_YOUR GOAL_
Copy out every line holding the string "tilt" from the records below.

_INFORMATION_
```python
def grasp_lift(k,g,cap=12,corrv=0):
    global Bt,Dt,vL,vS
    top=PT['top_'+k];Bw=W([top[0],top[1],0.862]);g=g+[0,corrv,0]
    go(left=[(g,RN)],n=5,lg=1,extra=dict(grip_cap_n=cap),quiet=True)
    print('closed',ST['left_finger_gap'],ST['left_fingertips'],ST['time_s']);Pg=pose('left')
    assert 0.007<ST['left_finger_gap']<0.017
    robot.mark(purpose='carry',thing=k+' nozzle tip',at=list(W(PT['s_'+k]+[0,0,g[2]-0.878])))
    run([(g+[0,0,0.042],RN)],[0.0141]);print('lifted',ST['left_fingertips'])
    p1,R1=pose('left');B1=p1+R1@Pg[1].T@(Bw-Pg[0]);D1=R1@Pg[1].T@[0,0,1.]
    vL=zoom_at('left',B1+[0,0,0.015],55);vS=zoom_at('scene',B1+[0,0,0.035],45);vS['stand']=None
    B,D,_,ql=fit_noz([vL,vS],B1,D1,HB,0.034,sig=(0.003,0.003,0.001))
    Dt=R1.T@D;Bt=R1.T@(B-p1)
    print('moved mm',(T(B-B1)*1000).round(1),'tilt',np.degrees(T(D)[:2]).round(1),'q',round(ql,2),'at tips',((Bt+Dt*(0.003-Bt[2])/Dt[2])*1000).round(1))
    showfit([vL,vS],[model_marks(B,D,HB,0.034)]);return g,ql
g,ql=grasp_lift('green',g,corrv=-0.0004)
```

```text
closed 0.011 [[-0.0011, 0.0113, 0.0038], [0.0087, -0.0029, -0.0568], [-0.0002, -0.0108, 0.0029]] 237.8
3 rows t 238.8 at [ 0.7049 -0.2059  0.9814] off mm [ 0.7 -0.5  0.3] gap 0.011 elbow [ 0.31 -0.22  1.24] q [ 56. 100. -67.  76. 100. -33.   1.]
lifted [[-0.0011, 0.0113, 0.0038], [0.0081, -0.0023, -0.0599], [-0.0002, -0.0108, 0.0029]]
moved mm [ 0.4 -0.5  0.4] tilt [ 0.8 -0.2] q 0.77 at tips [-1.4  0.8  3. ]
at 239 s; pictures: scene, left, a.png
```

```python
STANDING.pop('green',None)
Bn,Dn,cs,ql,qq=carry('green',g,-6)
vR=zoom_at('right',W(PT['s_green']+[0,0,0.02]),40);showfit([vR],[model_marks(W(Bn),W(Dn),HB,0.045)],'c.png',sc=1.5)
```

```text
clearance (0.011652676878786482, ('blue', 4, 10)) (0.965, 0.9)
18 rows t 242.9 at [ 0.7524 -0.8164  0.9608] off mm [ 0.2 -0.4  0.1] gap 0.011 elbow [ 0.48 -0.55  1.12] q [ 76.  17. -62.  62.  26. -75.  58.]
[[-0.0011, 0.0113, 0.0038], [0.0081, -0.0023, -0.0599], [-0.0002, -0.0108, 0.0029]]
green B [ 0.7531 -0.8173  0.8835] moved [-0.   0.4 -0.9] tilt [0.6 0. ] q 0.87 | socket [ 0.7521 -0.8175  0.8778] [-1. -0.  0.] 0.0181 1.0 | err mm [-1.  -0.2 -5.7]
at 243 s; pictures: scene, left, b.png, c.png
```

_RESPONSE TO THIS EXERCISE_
    print('moved mm',(T(B-B1)*1000).round(1),'tilt',np.degrees(T(D)[:2]).round(1),'q',round(ql,2),'at tips',((Bt+Dt*(0.003-Bt[2])/Dt[2])*1000).round(1))
moved mm [ 0.4 -0.5  0.4] tilt [ 0.8 -0.2] q 0.77 at tips [-1.4  0.8  3. ]
green B [ 0.7531 -0.8173  0.8835] moved [-0.   0.4 -0.9] tilt [0.6 0. ] q 0.87 | socket [ 0.7521 -0.8175  0.8778] [-1. -0.  0.] 0.0181 1.0 | err mm [-1.  -0.2 -5.7]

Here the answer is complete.